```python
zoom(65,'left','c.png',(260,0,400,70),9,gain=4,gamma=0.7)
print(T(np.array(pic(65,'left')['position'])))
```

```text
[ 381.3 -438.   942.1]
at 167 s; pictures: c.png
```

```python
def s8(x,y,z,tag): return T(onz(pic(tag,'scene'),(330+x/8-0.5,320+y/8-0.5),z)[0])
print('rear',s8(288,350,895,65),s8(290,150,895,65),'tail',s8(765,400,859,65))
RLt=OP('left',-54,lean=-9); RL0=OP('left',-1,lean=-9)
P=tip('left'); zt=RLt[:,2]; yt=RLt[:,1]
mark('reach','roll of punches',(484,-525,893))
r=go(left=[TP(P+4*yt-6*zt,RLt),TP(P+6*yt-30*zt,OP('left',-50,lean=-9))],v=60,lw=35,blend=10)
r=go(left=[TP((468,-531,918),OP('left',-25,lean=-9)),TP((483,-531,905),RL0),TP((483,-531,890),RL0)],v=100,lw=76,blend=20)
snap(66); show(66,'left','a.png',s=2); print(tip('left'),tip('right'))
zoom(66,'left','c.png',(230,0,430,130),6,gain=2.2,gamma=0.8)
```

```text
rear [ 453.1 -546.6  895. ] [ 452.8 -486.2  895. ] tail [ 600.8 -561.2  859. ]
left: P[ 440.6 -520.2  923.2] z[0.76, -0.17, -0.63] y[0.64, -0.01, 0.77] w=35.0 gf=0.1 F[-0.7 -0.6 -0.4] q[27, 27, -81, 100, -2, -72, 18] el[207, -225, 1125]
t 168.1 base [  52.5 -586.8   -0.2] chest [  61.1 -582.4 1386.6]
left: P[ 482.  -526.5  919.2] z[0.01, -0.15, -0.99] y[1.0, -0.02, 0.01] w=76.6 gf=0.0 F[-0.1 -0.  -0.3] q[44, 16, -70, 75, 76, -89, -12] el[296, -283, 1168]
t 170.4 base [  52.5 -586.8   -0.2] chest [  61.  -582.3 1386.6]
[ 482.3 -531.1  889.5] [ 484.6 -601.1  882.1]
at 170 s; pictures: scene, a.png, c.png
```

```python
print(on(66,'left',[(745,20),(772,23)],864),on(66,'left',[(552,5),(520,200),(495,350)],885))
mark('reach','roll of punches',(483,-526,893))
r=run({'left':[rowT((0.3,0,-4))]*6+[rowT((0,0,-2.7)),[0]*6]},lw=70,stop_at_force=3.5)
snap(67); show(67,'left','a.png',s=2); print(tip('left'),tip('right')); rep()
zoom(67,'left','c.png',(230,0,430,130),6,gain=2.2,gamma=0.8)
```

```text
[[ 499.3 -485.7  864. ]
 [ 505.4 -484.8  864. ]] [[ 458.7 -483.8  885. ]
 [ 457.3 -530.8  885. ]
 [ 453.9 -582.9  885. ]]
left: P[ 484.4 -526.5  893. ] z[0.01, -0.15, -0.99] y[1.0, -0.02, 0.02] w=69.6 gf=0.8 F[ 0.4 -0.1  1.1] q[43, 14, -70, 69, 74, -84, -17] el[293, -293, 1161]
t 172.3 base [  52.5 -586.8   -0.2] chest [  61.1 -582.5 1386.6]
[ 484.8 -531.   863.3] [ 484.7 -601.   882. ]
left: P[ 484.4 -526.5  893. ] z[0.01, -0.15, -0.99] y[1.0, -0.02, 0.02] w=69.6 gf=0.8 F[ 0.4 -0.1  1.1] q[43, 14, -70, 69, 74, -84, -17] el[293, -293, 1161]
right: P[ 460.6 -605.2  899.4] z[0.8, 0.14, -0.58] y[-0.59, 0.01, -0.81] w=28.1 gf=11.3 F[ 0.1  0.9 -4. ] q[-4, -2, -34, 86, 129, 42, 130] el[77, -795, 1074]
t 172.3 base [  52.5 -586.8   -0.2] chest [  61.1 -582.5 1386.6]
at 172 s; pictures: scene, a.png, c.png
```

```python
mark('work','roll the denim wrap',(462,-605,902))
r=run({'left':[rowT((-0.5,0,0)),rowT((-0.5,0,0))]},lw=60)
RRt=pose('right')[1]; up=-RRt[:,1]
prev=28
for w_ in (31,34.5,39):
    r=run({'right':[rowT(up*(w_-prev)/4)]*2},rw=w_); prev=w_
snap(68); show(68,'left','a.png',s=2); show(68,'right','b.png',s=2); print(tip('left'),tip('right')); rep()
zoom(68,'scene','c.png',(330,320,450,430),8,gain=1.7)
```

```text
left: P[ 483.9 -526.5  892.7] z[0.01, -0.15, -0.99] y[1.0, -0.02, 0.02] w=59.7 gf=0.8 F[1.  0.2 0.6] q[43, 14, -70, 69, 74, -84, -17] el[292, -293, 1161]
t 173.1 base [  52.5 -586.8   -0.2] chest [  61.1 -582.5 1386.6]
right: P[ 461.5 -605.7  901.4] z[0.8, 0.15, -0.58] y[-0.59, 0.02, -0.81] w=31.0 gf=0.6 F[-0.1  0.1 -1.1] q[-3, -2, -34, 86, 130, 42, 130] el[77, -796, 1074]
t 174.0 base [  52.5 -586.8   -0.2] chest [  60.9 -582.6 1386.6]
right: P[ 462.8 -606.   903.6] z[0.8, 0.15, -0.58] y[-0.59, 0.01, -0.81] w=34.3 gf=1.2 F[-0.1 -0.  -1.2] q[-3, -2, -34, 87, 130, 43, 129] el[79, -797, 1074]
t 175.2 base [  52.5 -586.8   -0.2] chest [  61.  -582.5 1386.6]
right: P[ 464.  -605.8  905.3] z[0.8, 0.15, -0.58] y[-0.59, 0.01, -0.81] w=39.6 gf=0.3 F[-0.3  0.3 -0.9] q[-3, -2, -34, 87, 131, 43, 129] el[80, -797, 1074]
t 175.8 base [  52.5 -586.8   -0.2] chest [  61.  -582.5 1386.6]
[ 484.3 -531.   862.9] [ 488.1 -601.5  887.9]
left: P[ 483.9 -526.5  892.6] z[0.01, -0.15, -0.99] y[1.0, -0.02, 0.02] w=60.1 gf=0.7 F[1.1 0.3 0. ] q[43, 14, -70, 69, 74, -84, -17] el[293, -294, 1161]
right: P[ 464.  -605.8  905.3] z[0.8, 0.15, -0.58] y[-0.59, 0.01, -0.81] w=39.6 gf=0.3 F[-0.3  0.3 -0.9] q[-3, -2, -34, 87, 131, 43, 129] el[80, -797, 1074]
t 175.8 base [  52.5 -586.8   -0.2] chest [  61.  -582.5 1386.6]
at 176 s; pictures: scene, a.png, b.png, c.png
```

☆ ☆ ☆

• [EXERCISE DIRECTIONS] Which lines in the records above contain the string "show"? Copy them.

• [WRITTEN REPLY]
snap(66); show(66,'left','a.png',s=2); print(tip('left'),tip('right'))
snap(67); show(67,'left','a.png',s=2); print(tip('left'),tip('right')); rep()
snap(68); show(68,'left','a.png',s=2); show(68,'right','b.png',s=2); print(tip('left'),tip('right')); rep()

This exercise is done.